El rector de la UB, Dídac Ramírez, ha considerado "necesario" desalojar a los estudiantes encerrados en el centro porque en los últimos días "habían traspasado la línea roja" y hacía falta "evitar una escalada de violencia".
El rector de la UB, Dídac Ramírez, ha asegurado, ante los medios congregados en el Salón de la Educación, que los estudiantes encerrados habían "sobrepasado la línea roja" porque "ayer un estudiante de la facultad de Geografía e Historia fue agredido por otro alumno, una vigilante presentó una denuncia por agresión, la vicerrectora no pudo impartir docencia y durante el fin de semana algunos manifestantes se mostraron agresivos con el personal del edificio histórico".
"La línea roja que se había puesto, en su día, por el no-desalojo, que era que no hubiese violencia: interrupción de clases y agresiones más físicas que verbales... esta línea roja se ha sobrepasado y hemos decidido poner fin a este desalojo", ha dicho Ramírez.
El rector ha añadido: "Las fuerzas de seguridad tenían orden de desalojar pacíficamente a los estudiantes" y, según le consta, "el desalojo se ha desarrollado con normalidad y sin incidentes". El consejero de Universidades, Josep Huguet, ha apoyado la decisión de Ramírez de desalojar a los universitarios.
Los Mossos desalojaban, a primera hora de la mañana y en medio de una intensa carga policial, al centenar de estudiantes que ocupaban el edificio histórico de la Central desde hace 3 meses, en protesta por la aplicación del plan Bolonia.

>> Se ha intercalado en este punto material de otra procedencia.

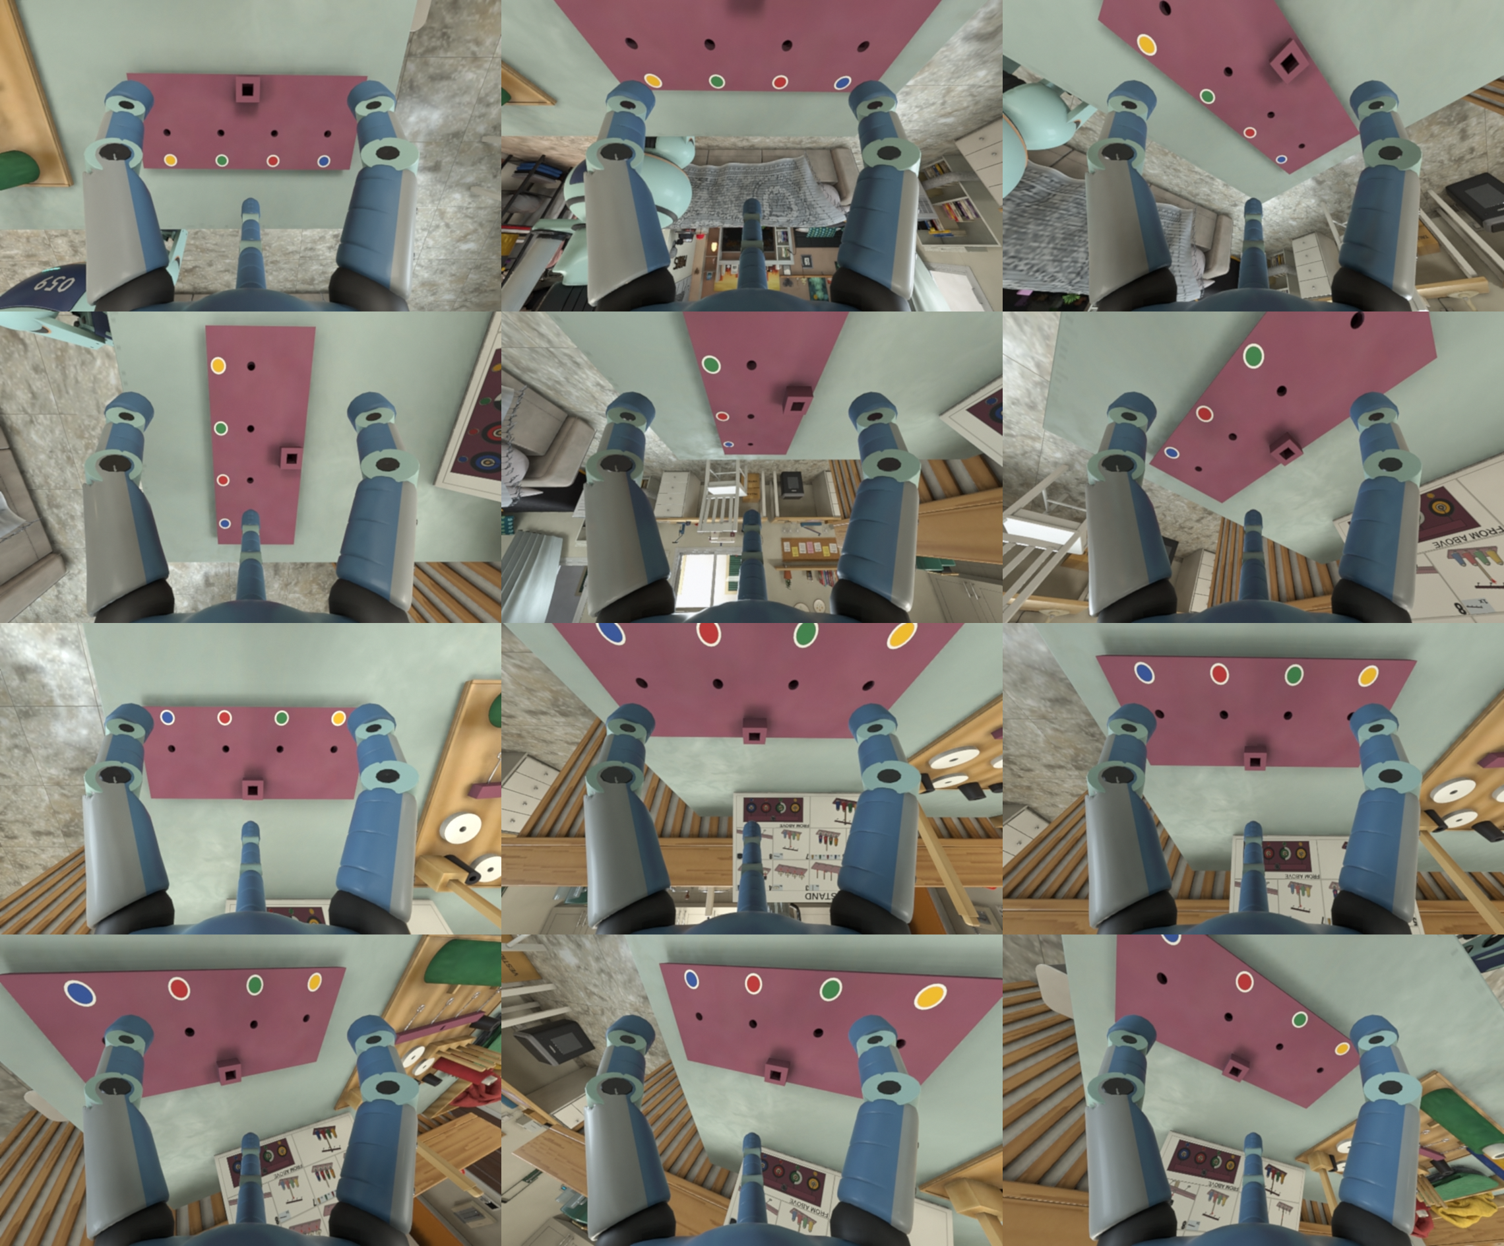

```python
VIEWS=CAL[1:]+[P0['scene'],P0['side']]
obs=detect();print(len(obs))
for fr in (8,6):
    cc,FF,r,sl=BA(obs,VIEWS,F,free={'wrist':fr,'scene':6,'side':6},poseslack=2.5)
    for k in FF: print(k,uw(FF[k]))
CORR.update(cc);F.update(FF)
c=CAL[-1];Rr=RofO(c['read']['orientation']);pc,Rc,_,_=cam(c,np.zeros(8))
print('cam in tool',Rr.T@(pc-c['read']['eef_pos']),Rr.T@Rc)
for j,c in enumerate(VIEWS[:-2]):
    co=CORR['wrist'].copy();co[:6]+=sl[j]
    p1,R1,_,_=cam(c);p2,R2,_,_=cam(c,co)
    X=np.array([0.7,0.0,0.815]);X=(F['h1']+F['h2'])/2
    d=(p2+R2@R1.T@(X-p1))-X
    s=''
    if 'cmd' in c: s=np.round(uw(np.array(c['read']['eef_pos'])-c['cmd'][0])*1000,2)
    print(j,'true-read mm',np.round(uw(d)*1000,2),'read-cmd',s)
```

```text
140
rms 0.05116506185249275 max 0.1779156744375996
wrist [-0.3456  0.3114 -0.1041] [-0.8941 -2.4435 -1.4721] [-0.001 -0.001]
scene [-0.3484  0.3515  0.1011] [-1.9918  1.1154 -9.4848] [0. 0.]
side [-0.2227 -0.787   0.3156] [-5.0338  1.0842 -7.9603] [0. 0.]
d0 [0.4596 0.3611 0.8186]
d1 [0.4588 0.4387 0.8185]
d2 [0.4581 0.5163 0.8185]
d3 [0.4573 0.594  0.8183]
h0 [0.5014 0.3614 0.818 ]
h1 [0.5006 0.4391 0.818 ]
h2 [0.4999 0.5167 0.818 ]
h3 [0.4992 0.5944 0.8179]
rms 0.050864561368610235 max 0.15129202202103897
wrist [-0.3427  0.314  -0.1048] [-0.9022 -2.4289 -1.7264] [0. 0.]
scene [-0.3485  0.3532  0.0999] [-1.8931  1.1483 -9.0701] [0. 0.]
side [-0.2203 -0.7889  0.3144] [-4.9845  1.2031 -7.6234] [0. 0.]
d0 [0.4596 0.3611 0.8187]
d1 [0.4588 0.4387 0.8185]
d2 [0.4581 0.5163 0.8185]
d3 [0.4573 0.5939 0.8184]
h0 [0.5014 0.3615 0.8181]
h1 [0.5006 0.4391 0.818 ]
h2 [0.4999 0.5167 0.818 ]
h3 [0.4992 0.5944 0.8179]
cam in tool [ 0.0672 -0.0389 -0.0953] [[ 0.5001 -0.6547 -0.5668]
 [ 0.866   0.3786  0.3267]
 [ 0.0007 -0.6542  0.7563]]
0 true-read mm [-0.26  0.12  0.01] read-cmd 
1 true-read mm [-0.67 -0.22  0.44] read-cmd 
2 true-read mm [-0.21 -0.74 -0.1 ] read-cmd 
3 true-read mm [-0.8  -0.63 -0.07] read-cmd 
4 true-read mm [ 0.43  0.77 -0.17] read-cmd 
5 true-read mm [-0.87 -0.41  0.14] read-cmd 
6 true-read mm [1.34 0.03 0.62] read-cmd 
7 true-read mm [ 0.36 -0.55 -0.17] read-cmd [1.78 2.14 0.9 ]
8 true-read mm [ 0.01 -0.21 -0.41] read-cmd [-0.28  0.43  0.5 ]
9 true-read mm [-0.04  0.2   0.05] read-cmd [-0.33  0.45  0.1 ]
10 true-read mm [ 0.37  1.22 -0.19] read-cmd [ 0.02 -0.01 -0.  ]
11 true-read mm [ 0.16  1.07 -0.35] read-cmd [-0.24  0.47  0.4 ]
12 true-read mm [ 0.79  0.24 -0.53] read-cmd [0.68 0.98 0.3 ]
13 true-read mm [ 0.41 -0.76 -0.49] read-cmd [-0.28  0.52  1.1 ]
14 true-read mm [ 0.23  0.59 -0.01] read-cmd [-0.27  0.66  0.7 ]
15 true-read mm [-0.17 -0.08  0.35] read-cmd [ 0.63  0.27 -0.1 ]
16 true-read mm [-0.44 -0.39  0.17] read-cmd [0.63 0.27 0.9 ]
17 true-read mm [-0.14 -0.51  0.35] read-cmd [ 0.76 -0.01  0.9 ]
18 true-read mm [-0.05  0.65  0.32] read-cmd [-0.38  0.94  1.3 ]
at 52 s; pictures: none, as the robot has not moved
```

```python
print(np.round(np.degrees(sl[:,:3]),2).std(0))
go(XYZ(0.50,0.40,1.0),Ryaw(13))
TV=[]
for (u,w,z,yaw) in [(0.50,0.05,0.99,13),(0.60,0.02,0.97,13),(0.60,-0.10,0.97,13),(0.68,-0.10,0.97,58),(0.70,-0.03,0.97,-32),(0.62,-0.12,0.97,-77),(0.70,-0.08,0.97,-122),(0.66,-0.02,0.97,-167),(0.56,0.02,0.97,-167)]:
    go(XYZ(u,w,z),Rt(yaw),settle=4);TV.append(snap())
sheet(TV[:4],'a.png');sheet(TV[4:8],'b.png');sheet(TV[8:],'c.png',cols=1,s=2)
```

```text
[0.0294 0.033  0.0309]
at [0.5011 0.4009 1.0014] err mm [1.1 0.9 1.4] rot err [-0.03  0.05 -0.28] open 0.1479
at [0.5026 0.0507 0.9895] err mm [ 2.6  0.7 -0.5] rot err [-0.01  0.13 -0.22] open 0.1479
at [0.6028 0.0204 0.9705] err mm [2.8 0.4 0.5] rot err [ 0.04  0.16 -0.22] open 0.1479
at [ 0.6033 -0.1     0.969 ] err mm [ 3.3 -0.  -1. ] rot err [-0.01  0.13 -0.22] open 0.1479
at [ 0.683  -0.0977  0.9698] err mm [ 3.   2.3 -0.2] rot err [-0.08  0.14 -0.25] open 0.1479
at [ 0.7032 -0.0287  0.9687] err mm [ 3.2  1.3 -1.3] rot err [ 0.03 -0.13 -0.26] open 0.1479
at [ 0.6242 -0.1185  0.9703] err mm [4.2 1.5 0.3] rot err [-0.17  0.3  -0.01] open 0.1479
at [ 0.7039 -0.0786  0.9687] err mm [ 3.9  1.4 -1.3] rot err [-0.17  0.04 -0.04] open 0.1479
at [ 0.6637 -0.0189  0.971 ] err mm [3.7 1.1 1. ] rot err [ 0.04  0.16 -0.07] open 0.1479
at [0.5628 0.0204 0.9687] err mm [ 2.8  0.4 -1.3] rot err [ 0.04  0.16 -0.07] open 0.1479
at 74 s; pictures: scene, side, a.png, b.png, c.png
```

Durante el desalojo del edificio, se han vivido momentos de tensión y enfrentamientos entre los Mossos y los estudiantes, que han obligado a cortar la Gran Vía, entre las calles Balmes y Aribau. Los incidentes han terminado con la detención de 3 personas, 16 denunciados por desobediencia y 5 mossos heridos.
A mediodía, una nueva carga policial ha obligado a cortar, por segunda vez, la Gran Vía. Para las 20 horas, está convocada una nueva manifestación, ante la plaza Universitat, en la que los estudiantes pedirán las dimisiones del rector de la UB, Dídac Ramírez; de la Universidad Pompeu Fabra, Josep Joan Moreso; y las de los consejeros catalanes de Interior, Joan Saura; y de Universidades, Josep Huguet.